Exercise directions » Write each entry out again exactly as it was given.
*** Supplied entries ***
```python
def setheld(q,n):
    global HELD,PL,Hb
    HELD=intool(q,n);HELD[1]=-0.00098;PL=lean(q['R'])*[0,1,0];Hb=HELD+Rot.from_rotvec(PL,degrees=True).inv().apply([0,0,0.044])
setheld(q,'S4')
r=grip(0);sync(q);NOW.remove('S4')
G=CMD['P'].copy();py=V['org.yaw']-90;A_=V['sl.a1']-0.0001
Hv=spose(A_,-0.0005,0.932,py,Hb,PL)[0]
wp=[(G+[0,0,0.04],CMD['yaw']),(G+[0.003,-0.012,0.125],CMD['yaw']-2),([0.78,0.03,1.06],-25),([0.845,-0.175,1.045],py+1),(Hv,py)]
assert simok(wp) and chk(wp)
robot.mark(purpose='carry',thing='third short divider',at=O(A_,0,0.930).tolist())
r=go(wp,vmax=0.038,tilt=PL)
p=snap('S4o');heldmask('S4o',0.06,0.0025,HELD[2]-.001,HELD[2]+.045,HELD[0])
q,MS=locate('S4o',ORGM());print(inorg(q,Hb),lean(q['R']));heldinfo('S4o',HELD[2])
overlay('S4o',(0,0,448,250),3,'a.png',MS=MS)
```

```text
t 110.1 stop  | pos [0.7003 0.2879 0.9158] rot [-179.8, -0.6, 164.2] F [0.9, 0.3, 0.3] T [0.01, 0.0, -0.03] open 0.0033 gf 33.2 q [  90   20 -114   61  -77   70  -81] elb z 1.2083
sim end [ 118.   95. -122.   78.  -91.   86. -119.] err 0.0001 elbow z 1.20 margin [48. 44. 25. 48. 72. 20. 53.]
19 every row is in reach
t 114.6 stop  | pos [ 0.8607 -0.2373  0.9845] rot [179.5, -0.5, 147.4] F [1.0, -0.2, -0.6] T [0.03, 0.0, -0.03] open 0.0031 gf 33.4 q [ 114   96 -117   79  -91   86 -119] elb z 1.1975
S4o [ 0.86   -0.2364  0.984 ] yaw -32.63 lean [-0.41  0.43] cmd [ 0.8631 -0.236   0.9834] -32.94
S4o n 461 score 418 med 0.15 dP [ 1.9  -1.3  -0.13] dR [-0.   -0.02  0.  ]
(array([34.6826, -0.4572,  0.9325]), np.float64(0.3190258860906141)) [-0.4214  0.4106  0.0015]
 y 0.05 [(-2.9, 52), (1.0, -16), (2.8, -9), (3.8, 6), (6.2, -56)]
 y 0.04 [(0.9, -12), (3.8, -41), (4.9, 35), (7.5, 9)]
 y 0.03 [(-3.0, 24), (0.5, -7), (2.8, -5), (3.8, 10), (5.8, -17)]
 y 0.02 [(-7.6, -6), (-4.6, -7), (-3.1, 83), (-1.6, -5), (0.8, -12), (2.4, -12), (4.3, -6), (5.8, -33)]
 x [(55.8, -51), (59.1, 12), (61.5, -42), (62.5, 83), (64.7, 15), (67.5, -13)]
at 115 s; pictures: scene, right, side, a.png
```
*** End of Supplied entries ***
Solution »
```python
def setheld(q,n):
    global HELD,PL,Hb
    HELD=intool(q,n);HELD[1]=-0.00098;PL=lean(q['R'])*[0,1,0];Hb=HELD+Rot.from_rotvec(PL,degrees=True).inv().apply([0,0,0.044])
setheld(q,'S4')
r=grip(0);sync(q);NOW.remove('S4')
G=CMD['P'].copy();py=V['org.yaw']-90;A_=V['sl.a1']-0.0001
Hv=spose(A_,-0.0005,0.932,py,Hb,PL)[0]
wp=[(G+[0,0,0.04],CMD['yaw']),(G+[0.003,-0.012,0.125],CMD['yaw']-2),([0.78,0.03,1.06],-25),([0.845,-0.175,1.045],py+1),(Hv,py)]
assert simok(wp) and chk(wp)
robot.mark(purpose='carry',thing='third short divider',at=O(A_,0,0.930).tolist())
r=go(wp,vmax=0.038,tilt=PL)
p=snap('S4o');heldmask('S4o',0.06,0.0025,HELD[2]-.001,HELD[2]+.045,HELD[0])
q,MS=locate('S4o',ORGM());print(inorg(q,Hb),lean(q['R']));heldinfo('S4o',HELD[2])
overlay('S4o',(0,0,448,250),3,'a.png',MS=MS)
```

```text
t 110.1 stop  | pos [0.7003 0.2879 0.9158] rot [-179.8, -0.6, 164.2] F [0.9, 0.3, 0.3] T [0.01, 0.0, -0.03] open 0.0033 gf 33.2 q [  90   20 -114   61  -77   70  -81] elb z 1.2083
sim end [ 118.   95. -122.   78.  -91.   86. -119.] err 0.0001 elbow z 1.20 margin [48. 44. 25. 48. 72. 20. 53.]
19 every row is in reach
t 114.6 stop  | pos [ 0.8607 -0.2373  0.9845] rot [179.5, -0.5, 147.4] F [1.0, -0.2, -0.6] T [0.03, 0.0, -0.03] open 0.0031 gf 33.4 q [ 114   96 -117   79  -91   86 -119] elb z 1.1975
S4o [ 0.86   -0.2364  0.984 ] yaw -32.63 lean [-0.41  0.43] cmd [ 0.8631 -0.236   0.9834] -32.94
S4o n 461 score 418 med 0.15 dP [ 1.9  -1.3  -0.13] dR [-0.   -0.02  0.  ]
(array([34.6826, -0.4572,  0.9325]), np.float64(0.3190258860906141)) [-0.4214  0.4106  0.0015]
 y 0.05 [(-2.9, 52), (1.0, -16), (2.8, -9), (3.8, 6), (6.2, -56)]
 y 0.04 [(0.9, -12), (3.8, -41), (4.9, 35), (7.5, 9)]
 y 0.03 [(-3.0, 24), (0.5, -7), (2.8, -5), (3.8, 10), (5.8, -17)]
 y 0.02 [(-7.6, -6), (-4.6, -7), (-3.1, 83), (-1.6, -5), (0.8, -12), (2.4, -12), (4.3, -6), (5.8, -33)]
 x [(55.8, -51), (59.1, 12), (61.5, -42), (62.5, 83), (64.7, 15), (67.5, -13)]
at 115 s; pictures: scene, right, side, a.png
```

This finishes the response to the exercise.